Le manager n’anime plus, il encadre : il donne un cadre. Ce faisant, le collaborateur ressent cela comme une contrainte dans son autonomie et l’analyse subjectivement comme une perte de responsabilité. A l’extrême, un resserrement du cadre d’action et la nécessité de rendre compte à tout bout de champ de ses objectifs engendrent une déresponsabilisation importante (ou totale) des collaborateurs.
De plus, si le cadre se doit de fixer des objectifs à ses collaborateurs, ce n’est pas seulement pour la forme.
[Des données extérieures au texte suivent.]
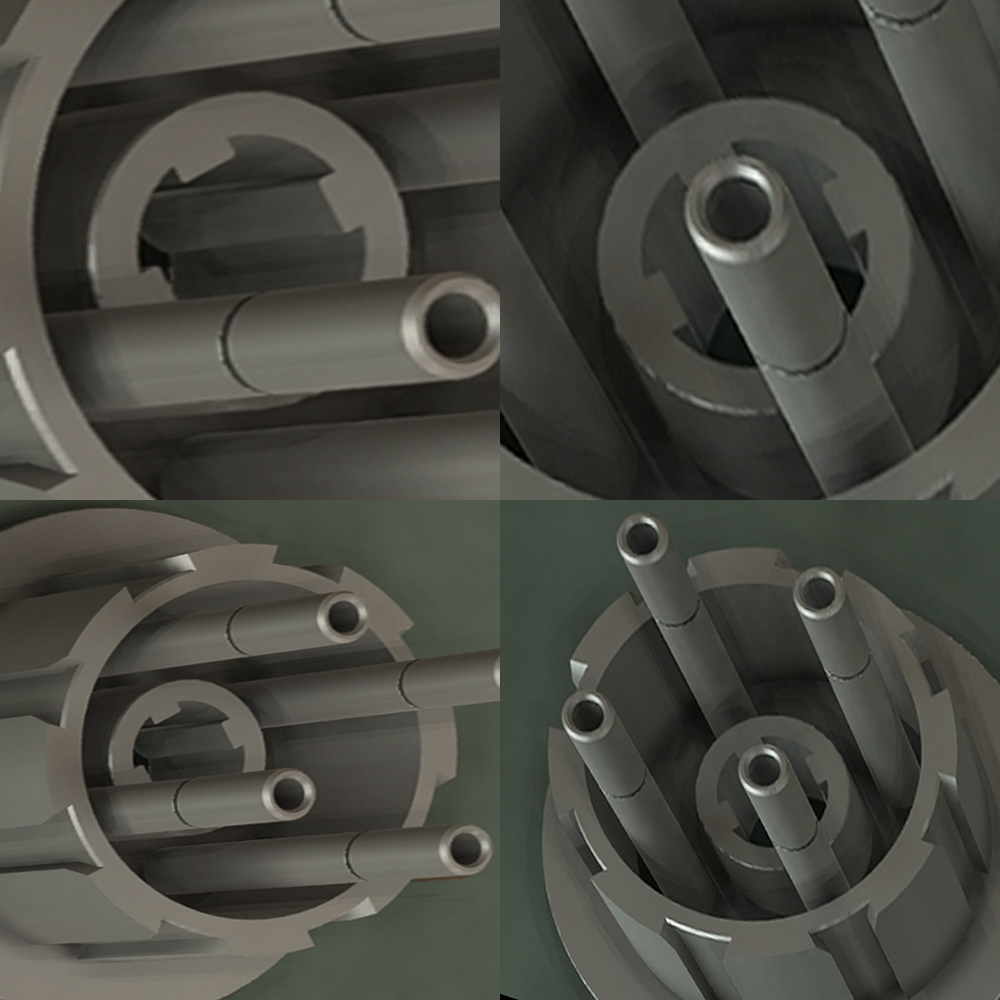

Il se doit aussi de produire une évaluation, sur la base d’objectifs prédéfinis. Cette nécessité d’évaluation objective, par nature sans état d’âme, se heurte à la culture d’un management par l’affectif et à l’idée que se fait le manager de sa relation avec ses collaborateurs. Dans les faits, la méthode d’évaluation sera bien souvent détournée : les objectifs se fixant pour que l’évaluation puisse avoir lieu dans des « conditions acceptables ».
Cette déviance dans la méthode de travail conduit à un amoindrissement de l’échange entre les deux parties prenantes : les choses ne peuvent plus se dire naturellement. Le manager aura la frustration de n’avoir pu exprimer son ressenti quand le managé qualifiera le jugement final d’injuste puisque les choses n’auront pas été dites.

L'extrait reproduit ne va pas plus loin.